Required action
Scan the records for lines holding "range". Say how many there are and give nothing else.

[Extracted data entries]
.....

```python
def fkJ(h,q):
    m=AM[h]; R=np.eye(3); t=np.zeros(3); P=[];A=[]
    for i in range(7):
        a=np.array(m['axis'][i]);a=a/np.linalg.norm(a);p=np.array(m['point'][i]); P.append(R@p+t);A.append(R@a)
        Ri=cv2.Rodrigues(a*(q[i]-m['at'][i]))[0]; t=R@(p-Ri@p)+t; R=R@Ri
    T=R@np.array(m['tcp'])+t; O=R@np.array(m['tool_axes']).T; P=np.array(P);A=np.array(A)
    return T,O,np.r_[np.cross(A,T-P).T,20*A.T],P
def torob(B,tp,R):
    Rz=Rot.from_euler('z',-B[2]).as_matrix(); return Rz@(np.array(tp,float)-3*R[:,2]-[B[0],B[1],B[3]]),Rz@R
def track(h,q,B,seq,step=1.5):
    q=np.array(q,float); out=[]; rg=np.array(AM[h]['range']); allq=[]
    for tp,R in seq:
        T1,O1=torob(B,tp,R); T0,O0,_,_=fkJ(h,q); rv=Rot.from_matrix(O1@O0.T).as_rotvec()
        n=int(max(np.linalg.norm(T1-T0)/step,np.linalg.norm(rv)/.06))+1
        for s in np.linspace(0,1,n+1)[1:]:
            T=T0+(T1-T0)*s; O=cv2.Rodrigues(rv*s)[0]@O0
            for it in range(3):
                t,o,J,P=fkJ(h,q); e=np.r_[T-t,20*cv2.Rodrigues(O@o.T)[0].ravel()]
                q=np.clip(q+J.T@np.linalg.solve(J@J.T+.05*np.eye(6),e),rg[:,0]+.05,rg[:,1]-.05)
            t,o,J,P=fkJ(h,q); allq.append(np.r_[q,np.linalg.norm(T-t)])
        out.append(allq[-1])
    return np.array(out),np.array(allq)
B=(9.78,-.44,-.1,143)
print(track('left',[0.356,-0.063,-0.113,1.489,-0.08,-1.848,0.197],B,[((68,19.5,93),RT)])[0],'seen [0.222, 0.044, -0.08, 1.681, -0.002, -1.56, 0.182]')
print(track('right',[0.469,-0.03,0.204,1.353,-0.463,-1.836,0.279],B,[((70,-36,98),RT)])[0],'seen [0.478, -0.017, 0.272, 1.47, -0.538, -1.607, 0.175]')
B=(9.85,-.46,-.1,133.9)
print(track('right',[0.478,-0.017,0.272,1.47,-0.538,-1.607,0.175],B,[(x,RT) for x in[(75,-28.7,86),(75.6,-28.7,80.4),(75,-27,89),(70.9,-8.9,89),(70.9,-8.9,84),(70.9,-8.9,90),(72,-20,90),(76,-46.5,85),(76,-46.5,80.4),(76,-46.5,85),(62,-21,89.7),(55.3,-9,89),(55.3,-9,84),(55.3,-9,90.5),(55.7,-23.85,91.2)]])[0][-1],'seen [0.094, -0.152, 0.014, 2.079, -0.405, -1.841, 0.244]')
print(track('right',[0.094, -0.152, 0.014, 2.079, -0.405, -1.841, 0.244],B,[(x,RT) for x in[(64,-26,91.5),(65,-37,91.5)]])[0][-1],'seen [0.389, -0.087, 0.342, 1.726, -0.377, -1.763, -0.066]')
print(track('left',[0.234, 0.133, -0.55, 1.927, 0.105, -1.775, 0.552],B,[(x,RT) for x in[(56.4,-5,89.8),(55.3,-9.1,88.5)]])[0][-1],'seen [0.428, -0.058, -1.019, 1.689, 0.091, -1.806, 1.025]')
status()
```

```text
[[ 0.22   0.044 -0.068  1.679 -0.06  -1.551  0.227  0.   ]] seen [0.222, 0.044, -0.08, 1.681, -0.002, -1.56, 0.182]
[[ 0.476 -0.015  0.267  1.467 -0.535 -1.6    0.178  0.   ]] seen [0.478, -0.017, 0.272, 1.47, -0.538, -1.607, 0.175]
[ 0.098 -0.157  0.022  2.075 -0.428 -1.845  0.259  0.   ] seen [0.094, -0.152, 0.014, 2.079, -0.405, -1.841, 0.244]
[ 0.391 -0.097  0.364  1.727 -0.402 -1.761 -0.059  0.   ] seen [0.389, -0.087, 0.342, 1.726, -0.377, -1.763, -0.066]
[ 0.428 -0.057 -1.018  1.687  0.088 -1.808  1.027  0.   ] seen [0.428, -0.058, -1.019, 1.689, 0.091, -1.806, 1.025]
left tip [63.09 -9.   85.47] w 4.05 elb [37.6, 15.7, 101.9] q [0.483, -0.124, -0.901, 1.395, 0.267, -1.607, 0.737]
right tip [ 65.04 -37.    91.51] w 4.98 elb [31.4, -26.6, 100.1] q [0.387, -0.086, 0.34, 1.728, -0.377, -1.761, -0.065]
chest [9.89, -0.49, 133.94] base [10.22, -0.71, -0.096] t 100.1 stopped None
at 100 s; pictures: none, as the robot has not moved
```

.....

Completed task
3